Today, the Federal Circuit released two opinions, one precedential and one nonprecedential, both in patent cases. The precedential opinion, which inspired six amici briefs, addresses obviousness-type double patenting. The nonprecedential opinion involves a consolidated appeal of two inter partes review decisions, which held all challenged claims invalid on grounds of obviousness. Here are the introductions to the opinions.
In re Cellect, LLC (Precedential Opinion)

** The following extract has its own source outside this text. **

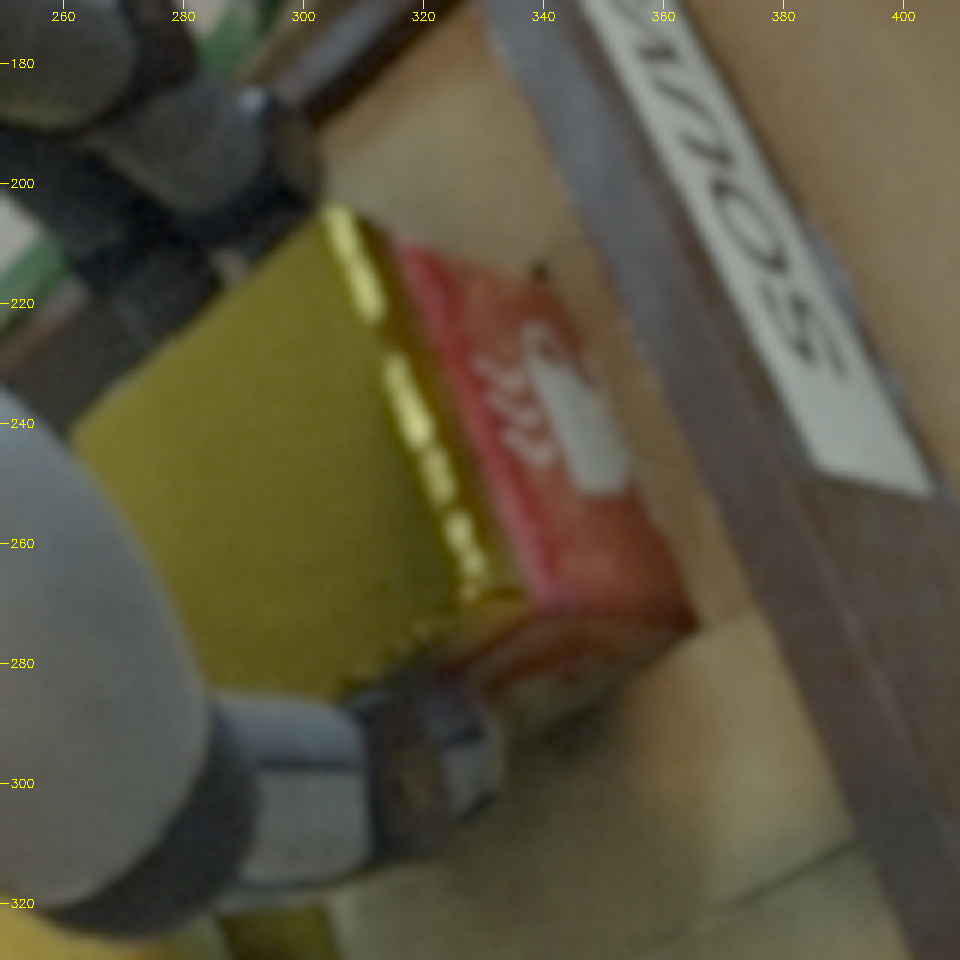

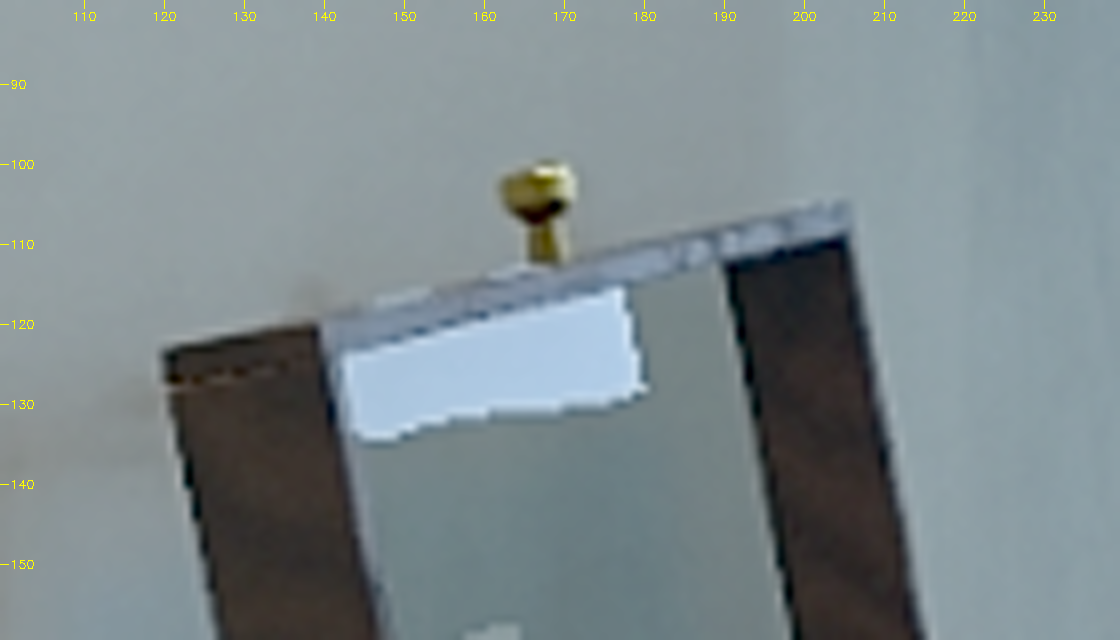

Cellect, LLC (“Cellect”) appeals from four ex parte reexamination decisions of the United States Patent and Trademark Office (“USPTO”) Patent Trial and Appeal Board (“the Board”) affirming the unpatentability of: (1) claims 22, 42, 58, and 66 of U.S. Patent 6,982,742 (“the ’742 patent”); (2) claims 1, 17, 19, 21, 22, 27, 49, 55, and 61 of U.S. Patent 6,424,369 (“the ’369 patent”); (3) claims 1, 5, 11, 33, 34, 58, and 64 of U.S. Patent 6,452,626 (“the ’626 patent”); and (4) claims 25–29 and 33 of U.S. Patent 7,002,621 (“the ’621 patent”) for obviousness-type double patenting (“ODP”). Ex parte Cellect LLC, Appeal 2021-005302 (P.T.A.B. Feb. 17, 2020), J.A. 27–49; Ex parte Cellect LLC, Appeal 2021-005046 (P.T.A.B. Feb. 18, 2020), J.A. 51–73; Ex parte Cellect LLC, Appeal 2021-005258 (P.T.A.B. Feb. 19, 2020), J.A. 76–97; Ex parte Cellect LLC, Appeal 2021- 005303 (P.T.A.B. Feb. 16, 2020), J.A. 2–24. For the reasons provided below, we affirm.
Universal Electronics, Inc. v. Roku, Inc. (Nonprecedential Opinion)
This is a consolidated appeal of two inter partes review (IPR) decisions, on petitions filed by Roku, Inc. seeking invalidation of certain claims of U.S. Patent No. 7,821,504 (“’504 patent”) and U.S. Patent No. 7,821,505 (“’505 patent”), owned by Universal Electronics, Inc. (“UEI”). The Patent Trial and Appeal Board (“PTAB” or “Board”) held all the challenged claims invalid on the ground of obviousness; viz., claims 1 and 5 of the ’504 patent and claims 5–7, 9, 10, 12, 49, and 51 of the ’505 patent. We affirm the Board’s decisions.